Nella vita degli attori non c’è spazio per conservare cimeli in vista di un qualcuno che, in futuro, possa goderne: il peso del passato è un peso troppo faticoso da trascinare di mese in mese per l’Italia. Per loro ciò che è importante conservare è lo stretto necessario per sopravvivere un’altra giornata ancora.
“L’attore s’interessa sempre, soprattutto, di ciò che riguarda la sua vita di un giorno. Il domani non conta, quasi non esiste, occupato com’è a fabbricare con le proprie mani la sua giornata… L’attore vive troppo intensamente le sue ore per poter pensare ai giorni che verranno e che dovrà vivere con uguale intensità. Le sue gioie, come i dolori, nascono quasi improvvisamente, occupano la sua vita per una sera, per una battaglia da combattere, sia un successo come una sconfitta. Tutto finisce quando cala il sipario e il pubblico sfolla la sala del teatro.

 E come altra gente ripopolerà la stessa sala la sera dopo, così l’attore riapparirà ai lumi della ribalta dove l’insuccesso di ieri può cambiarsi in rivincita; e viceversa. Quanto tempo è passato perché il sipario si rialzi e la finzione ricominci?

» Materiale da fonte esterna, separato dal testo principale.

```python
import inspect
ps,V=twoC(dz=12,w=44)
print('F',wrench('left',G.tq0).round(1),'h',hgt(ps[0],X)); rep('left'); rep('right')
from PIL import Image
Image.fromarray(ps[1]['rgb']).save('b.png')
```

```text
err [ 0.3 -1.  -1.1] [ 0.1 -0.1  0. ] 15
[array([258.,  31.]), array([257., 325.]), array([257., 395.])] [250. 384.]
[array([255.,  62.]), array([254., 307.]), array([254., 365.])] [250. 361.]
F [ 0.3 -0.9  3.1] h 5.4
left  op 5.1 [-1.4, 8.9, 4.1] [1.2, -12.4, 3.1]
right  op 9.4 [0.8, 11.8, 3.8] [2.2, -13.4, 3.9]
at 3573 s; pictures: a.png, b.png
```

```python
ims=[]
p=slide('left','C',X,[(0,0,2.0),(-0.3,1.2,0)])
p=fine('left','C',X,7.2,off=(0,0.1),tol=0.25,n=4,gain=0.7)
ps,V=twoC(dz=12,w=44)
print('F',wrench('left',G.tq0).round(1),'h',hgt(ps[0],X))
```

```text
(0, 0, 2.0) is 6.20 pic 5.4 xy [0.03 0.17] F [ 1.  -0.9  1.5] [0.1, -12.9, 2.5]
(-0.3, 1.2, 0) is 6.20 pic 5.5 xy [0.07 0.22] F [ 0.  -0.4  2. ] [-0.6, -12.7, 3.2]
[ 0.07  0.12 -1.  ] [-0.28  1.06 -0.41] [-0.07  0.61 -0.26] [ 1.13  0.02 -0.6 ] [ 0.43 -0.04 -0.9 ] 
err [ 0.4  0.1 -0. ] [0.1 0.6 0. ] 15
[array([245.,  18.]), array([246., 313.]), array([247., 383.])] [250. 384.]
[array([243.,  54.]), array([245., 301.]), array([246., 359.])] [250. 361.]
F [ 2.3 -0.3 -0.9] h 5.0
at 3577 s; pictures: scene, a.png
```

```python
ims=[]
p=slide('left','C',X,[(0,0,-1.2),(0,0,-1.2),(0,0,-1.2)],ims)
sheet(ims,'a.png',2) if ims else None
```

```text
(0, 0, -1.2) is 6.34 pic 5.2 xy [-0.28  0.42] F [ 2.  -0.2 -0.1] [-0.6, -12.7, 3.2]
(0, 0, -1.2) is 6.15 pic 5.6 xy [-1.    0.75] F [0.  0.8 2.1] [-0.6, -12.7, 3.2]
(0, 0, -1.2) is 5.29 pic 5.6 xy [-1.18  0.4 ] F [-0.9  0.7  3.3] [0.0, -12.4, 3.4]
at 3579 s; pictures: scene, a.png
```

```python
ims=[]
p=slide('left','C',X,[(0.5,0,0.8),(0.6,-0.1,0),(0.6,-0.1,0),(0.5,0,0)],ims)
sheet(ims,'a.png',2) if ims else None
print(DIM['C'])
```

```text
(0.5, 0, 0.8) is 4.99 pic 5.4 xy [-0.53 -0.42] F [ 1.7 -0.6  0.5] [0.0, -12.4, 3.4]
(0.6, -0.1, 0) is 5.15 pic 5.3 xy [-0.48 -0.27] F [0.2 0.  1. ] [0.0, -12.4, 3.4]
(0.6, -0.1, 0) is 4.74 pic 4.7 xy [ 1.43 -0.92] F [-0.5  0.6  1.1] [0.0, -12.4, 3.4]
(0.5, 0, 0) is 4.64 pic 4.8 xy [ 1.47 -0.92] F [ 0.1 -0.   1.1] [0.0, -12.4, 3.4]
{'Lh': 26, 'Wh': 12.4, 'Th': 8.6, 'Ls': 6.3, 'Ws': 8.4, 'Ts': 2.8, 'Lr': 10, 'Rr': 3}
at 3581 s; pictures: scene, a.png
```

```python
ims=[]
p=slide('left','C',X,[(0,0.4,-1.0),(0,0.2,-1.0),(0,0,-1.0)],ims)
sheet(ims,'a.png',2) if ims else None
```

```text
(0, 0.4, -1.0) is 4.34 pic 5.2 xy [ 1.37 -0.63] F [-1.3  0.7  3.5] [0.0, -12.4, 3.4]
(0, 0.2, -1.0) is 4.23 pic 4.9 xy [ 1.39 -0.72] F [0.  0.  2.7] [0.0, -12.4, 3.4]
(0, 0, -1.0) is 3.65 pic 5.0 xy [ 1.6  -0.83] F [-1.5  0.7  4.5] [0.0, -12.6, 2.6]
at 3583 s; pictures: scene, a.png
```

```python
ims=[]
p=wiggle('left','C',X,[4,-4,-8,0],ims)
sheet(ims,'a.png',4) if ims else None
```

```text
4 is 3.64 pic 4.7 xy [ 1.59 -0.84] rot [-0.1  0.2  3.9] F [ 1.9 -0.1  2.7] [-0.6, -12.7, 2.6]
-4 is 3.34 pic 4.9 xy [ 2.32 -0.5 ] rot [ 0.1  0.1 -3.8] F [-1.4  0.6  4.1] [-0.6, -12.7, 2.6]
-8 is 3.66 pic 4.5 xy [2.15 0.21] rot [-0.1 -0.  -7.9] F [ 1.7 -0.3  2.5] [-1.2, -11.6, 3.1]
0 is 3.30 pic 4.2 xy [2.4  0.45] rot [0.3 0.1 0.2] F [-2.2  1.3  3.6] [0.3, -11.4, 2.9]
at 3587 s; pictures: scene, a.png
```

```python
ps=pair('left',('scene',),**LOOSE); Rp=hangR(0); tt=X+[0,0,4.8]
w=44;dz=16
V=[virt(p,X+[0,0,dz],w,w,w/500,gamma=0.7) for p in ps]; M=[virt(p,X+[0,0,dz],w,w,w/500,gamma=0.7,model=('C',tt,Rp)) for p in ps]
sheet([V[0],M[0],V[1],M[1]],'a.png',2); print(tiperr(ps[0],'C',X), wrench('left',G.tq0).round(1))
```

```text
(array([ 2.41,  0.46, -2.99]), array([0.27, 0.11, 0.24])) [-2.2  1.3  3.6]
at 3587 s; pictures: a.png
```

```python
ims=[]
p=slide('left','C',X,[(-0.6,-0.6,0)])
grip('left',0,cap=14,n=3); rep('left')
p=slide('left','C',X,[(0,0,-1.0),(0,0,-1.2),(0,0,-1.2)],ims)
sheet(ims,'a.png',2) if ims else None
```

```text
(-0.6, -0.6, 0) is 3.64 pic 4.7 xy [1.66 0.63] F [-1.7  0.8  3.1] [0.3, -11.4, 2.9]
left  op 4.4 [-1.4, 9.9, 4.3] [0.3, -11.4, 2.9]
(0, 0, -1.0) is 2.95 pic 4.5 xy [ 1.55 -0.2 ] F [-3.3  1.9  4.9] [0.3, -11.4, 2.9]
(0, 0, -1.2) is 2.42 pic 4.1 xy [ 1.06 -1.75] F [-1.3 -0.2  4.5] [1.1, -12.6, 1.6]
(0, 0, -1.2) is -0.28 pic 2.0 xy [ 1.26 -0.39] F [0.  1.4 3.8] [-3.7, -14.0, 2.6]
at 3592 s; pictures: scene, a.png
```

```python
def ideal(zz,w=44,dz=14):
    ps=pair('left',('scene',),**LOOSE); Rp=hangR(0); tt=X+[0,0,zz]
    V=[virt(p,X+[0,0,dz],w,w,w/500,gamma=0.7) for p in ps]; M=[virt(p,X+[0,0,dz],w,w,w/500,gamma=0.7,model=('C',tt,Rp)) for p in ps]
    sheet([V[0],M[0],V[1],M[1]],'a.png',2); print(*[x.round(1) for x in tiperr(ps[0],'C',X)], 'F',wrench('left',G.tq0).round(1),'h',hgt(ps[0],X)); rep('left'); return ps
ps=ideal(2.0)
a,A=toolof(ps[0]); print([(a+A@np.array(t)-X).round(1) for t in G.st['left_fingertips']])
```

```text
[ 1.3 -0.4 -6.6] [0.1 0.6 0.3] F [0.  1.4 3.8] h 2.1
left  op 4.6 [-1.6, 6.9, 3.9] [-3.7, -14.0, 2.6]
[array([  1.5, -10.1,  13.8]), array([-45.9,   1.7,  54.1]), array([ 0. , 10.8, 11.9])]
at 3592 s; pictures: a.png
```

Un giorno, esattamente, da una sera all’altra, con la puntualità dell’orologio che ritorna inevitabilmente sulla stessa ora ad ogni giro delle sfere… E se tutte le sere l’attore deve chiedere al suo cervello uno sforzo maggiore, come può pensare alla sua vita di domani, alla vita materiale che pure assilla da ogni parte con le sue miserie e le sue brutture?” (Lucio Ridenti, Palcoscenico, Edizioni Atanor, Todi, pgg. 115-116)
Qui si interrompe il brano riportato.